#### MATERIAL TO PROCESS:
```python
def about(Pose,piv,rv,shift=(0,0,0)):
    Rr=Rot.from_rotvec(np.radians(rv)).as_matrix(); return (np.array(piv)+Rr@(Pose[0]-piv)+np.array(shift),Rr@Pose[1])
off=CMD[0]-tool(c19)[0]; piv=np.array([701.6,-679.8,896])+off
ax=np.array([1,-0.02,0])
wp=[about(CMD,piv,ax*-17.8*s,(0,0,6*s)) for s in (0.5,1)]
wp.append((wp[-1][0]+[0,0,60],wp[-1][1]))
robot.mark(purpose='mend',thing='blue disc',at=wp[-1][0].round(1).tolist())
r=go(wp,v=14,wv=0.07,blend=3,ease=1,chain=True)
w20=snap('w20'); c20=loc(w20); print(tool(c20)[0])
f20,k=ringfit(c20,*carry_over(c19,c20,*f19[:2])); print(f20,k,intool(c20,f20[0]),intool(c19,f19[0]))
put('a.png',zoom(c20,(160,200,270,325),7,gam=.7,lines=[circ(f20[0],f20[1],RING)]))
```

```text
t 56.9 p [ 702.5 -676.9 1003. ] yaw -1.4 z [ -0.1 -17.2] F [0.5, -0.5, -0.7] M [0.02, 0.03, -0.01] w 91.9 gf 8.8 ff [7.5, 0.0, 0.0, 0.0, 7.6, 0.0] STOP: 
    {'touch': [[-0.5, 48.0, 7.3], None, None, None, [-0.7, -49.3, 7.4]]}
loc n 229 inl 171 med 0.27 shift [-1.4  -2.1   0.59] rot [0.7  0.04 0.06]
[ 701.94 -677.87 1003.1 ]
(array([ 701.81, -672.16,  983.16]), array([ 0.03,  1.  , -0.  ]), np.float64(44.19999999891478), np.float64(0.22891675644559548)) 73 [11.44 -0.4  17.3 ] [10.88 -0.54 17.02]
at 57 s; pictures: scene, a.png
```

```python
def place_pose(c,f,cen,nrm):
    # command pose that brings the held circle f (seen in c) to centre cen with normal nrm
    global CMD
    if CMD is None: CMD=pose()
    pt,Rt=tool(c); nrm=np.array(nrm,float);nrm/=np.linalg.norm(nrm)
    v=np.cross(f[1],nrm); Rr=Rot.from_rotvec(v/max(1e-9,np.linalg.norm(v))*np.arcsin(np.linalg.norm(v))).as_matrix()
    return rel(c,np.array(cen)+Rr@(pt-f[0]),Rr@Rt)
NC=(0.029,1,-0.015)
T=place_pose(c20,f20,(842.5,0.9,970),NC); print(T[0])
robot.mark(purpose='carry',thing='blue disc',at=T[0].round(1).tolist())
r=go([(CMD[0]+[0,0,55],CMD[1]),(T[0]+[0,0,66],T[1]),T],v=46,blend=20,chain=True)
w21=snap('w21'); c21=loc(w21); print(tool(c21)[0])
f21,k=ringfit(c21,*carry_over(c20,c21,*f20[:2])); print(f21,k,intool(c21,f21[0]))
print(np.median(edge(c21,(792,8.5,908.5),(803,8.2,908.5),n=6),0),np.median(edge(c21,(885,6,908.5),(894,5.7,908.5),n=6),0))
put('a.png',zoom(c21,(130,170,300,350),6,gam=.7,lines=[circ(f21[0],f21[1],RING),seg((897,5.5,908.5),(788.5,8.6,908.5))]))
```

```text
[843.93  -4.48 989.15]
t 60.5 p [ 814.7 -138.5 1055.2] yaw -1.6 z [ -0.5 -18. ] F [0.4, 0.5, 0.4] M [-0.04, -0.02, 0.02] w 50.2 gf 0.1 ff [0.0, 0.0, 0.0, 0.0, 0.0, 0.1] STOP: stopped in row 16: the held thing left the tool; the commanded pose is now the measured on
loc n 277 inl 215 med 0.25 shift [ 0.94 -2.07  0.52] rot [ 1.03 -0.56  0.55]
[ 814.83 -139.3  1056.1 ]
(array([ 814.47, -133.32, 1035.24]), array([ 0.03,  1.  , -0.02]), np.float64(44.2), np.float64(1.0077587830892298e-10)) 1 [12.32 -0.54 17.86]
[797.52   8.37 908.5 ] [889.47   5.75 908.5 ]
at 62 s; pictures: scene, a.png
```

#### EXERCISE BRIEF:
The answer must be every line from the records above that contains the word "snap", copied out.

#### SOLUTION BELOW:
w20=snap('w20'); c20=loc(w20); print(tool(c20)[0])
w21=snap('w21'); c21=loc(w21); print(tool(c21)[0])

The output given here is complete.